21 October 2021


I popped into a charity shop this morning to donate some things and the young woman serving thanked me for wearing my mask.  She was wearing one herself as it was company policy for all staff to wear one.  Customers were advised to wear one but not obliged to do so and staff were not allowed to insist on it as since mid July government guidance is that it's up to the discretion of each individual.  My observation is that it's mainly the older people still wearing masks and most people are going without.  

Everyone was wearing a mask at this vide grenier at Azay-sur-Cher on 5th September.

In France, at the time when we left four weeks ago to come back to the UK, the wearing of masks was still mandatory in shops and other public places including markets.  In Loches on market day there were gendarmes on patrol checking that everyone was wearing a mask and wearing it correctly, pointing out to people that it has to cover the nose as well as the mouth.  In restaurants we had to show our "pass sanitaire", a digital record of having both vaccinations, before being allowed to enter or even eat outside.  We felt very safe.

Back in the UK we feel nervous.  The graph above shows that the situation worsened here very soon after the easing of restrictions.

I heard a politician talking today on the radio, saying that numbers of infections appear lower in other countries because they aren't testing as many people.  That may or may not be true but the numbers of deaths are presumably more reliable and we are still at the top of the league table in Europe.  I get the feeling that in the UK the idea that we have to "live with the virus" has turned into a perception that a number of deaths is acceptable and, worse still, because it's mainly the old and vulnerable (and the unvaccinated) that are succumbing to the disease, that's fine.  As if these people don't really count.  Two plane crashes a week is what they amount to, at the moment.

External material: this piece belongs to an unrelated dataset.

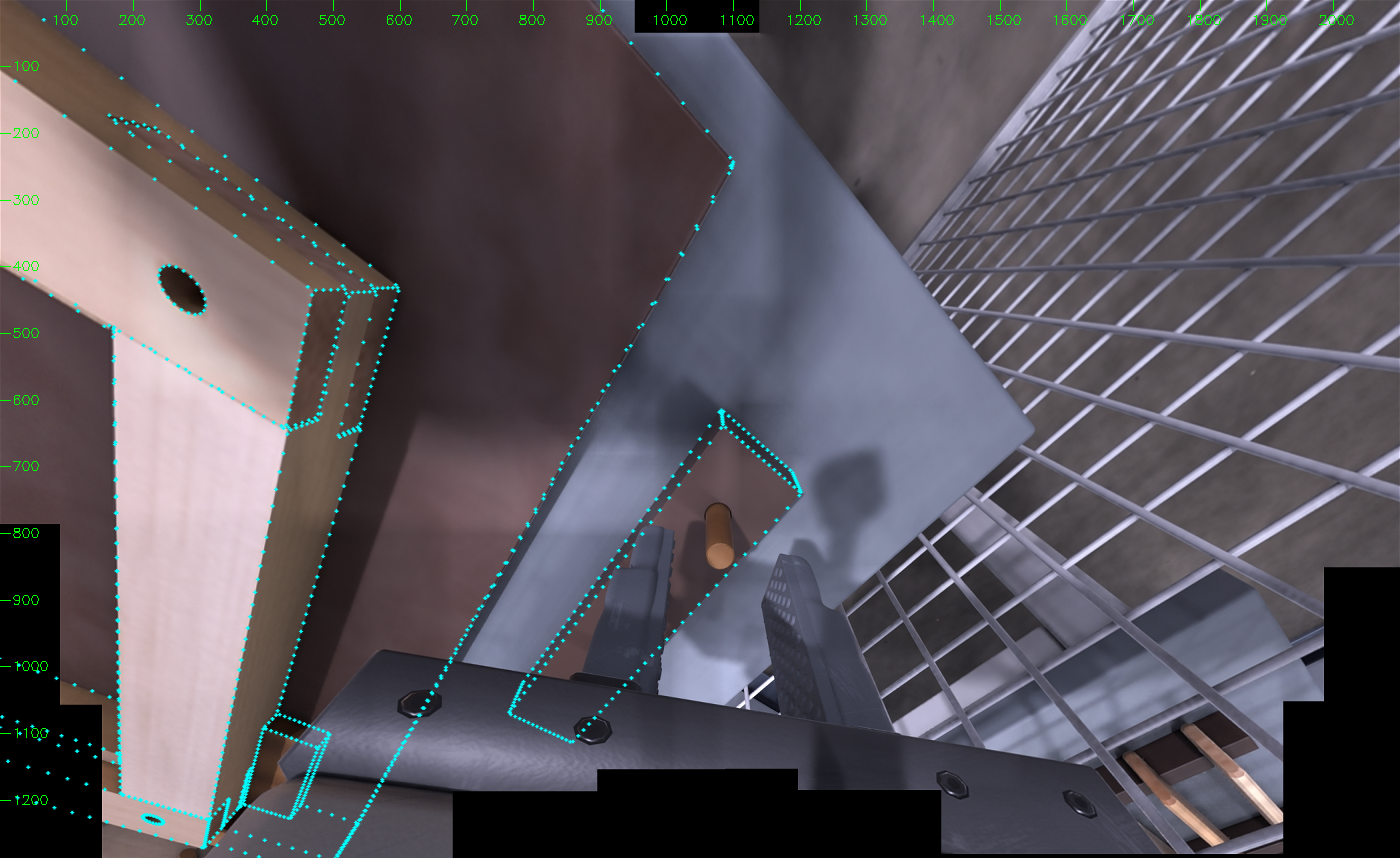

I heard an expert in human behaviour relative to health issues putting a very good case for why wearing a mask, social distancing and hand washing are still the way out of this mess because vaccinated people still get the virus and still spread it.  It's just that if they're lucky they don't get very ill or die.  They just pass it on to those that will.  The success of the vaccine programme is effectively wasted if the disease is still spreading and gives people a false sense of security (the I'm alright Jack effect).

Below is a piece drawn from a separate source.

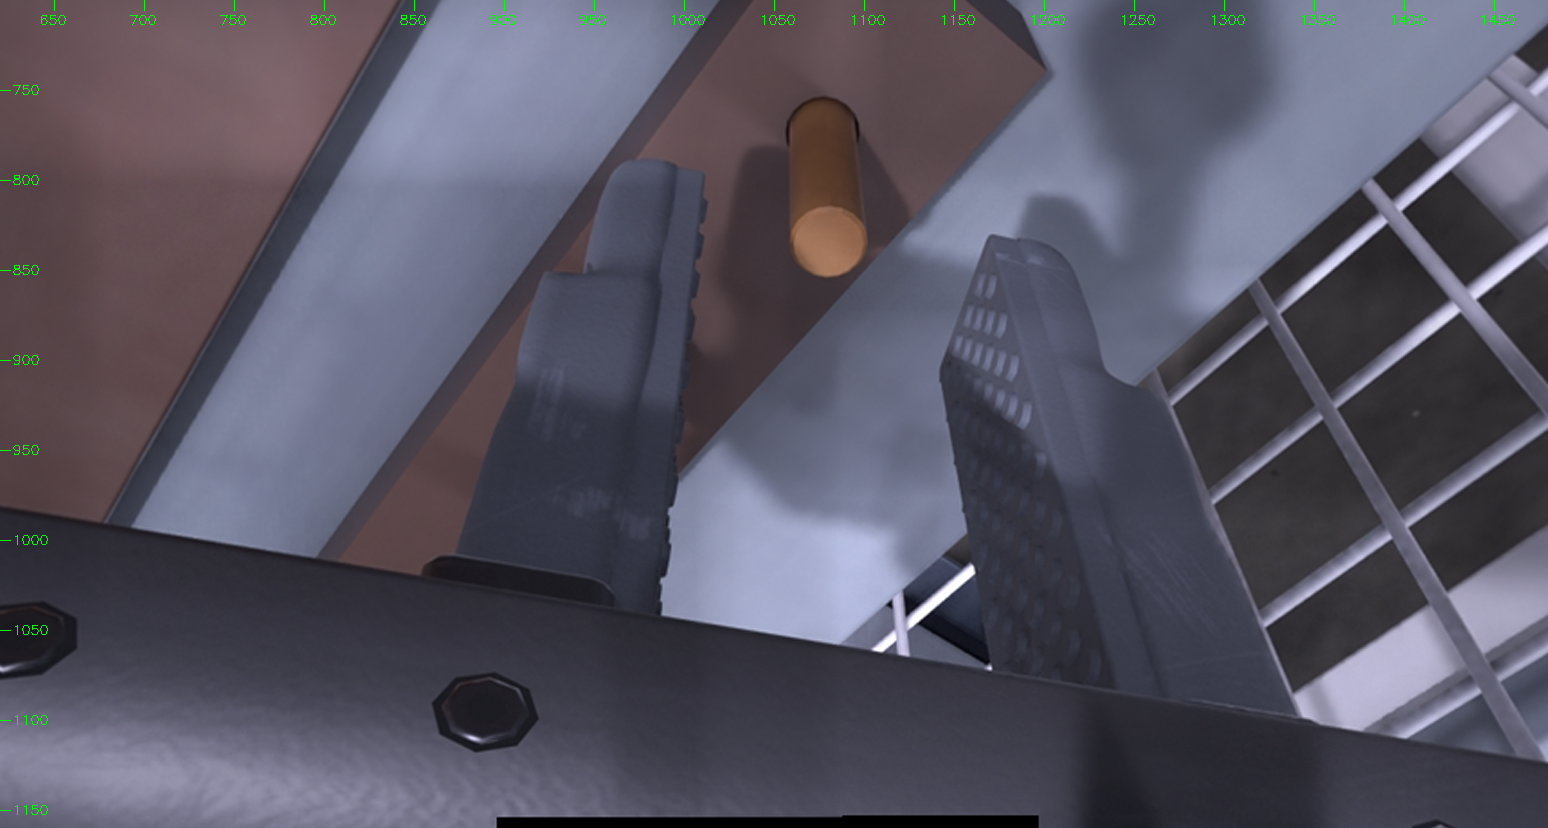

Are we taking bets on for how much longer the buffoon in number 10 will carry on pretending things are going well, that we are getting back to normal - and when he will suddenly decide to "follow the science", listen to the experts and restore sensible safety measures to being mandatory instead of advisory?


  1. I'm going to a funeral tomorrow of a man who was in his 80s. I shall definitely wear my mask in church. There will be a lot of people there who will be strangers, and nobody from my 'regular' group of people. And I will not hug or shake hands. Which will be hard, but I think it is necessary.
    I'm fed up with no 10 telling us they do not need to implement their 'Plan B' yet. I keep humming Blowin in The Wind to myself [and how many deaths will it take till they n=know that to many people have died?]

    1. The govt has cleverly shifted the onus onto the public to do the right thing instead of making simple measures mandatory. That way they can blame the public for things going the wrong way. It's sad that it seems that too many people work on the old "I'm alright Jack" principle but hardly surprising.

  2. Likewise. I'm someone who is immunosuppressed, I know that my double vaccination and indeed my booster jab when, I get it, probably give me no useful protection. I am reliant on other people being careful which means I am still isolating because of the lack of mask wearing. The toll on lives, families and NHS staff is appalling.

    1. Kirsten, see my reply to Angela above. The basic safety measures have been accepted in France and are working so they could work here. Sadly I think the govt has dug itself into a hole where it will take many, many more deaths before there will be another u-turn and you can bet Boris will find a way to blame it on others and/or distract from it somehow. (The way the pandemic has been blamed for and distracts from the impact so far of Brexit.) Now that those that don't care much about their fellow citizens have had a taste of their "normal" it will be harder to enforce any measures. Making a promise to remove all restrictions on 19th July come what may has to be one of Boris's most reckless mistakes. Not doing anything about it for so long is even more reckless.